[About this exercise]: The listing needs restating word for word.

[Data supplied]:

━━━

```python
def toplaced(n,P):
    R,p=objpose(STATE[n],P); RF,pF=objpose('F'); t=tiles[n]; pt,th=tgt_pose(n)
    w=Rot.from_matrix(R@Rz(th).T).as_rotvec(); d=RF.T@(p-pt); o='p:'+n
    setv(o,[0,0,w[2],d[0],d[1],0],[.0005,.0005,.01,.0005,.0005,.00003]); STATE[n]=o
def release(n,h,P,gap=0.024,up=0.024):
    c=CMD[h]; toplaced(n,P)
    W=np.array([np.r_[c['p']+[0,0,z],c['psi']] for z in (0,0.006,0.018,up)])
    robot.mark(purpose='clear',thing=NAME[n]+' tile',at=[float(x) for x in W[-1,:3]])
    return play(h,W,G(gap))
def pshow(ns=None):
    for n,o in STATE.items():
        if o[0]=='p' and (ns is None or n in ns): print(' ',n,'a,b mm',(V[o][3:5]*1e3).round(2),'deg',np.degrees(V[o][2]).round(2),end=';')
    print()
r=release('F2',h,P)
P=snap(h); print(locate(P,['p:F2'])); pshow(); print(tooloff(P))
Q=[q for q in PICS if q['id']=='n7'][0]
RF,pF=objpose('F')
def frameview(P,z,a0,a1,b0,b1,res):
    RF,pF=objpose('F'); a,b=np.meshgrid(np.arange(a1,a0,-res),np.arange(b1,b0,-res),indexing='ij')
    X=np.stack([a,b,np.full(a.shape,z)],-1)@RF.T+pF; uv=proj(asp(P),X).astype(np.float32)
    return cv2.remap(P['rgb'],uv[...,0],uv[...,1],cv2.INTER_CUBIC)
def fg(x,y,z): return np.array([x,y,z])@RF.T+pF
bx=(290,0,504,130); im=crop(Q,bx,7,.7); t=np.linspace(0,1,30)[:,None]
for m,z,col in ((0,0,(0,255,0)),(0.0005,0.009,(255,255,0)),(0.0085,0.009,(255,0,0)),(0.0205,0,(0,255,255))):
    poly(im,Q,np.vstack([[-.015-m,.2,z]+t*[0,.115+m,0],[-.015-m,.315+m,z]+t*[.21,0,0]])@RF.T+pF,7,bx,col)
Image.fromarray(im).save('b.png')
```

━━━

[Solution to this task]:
```python
def toplaced(n,P):
    R,p=objpose(STATE[n],P); RF,pF=objpose('F'); t=tiles[n]; pt,th=tgt_pose(n)
    w=Rot.from_matrix(R@Rz(th).T).as_rotvec(); d=RF.T@(p-pt); o='p:'+n
    setv(o,[0,0,w[2],d[0],d[1],0],[.0005,.0005,.01,.0005,.0005,.00003]); STATE[n]=o
def release(n,h,P,gap=0.024,up=0.024):
    c=CMD[h]; toplaced(n,P)
    W=np.array([np.r_[c['p']+[0,0,z],c['psi']] for z in (0,0.006,0.018,up)])
    robot.mark(purpose='clear',thing=NAME[n]+' tile',at=[float(x) for x in W[-1,:3]])
    return play(h,W,G(gap))
def pshow(ns=None):
    for n,o in STATE.items():
        if o[0]=='p' and (ns is None or n in ns): print(' ',n,'a,b mm',(V[o][3:5]*1e3).round(2),'deg',np.degrees(V[o][2]).round(2),end=';')
    print()
r=release('F2',h,P)
P=snap(h); print(locate(P,['p:F2'])); pshow(); print(tooloff(P))
Q=[q for q in PICS if q['id']=='n7'][0]
RF,pF=objpose('F')
def frameview(P,z,a0,a1,b0,b1,res):
    RF,pF=objpose('F'); a,b=np.meshgrid(np.arange(a1,a0,-res),np.arange(b1,b0,-res),indexing='ij')
    X=np.stack([a,b,np.full(a.shape,z)],-1)@RF.T+pF; uv=proj(asp(P),X).astype(np.float32)
    return cv2.remap(P['rgb'],uv[...,0],uv[...,1],cv2.INTER_CUBIC)
def fg(x,y,z): return np.array([x,y,z])@RF.T+pF
bx=(290,0,504,130); im=crop(Q,bx,7,.7); t=np.linspace(0,1,30)[:,None]
for m,z,col in ((0,0,(0,255,0)),(0.0005,0.009,(255,255,0)),(0.0085,0.009,(255,0,0)),(0.0205,0,(0,255,255))):
    poly(im,Q,np.vstack([[-.015-m,.2,z]+t*[0,.115+m,0],[-.015-m,.315+m,z]+t*[.21,0,0]])@RF.T+pF,7,bx,col)
Image.fromarray(im).save('b.png')
```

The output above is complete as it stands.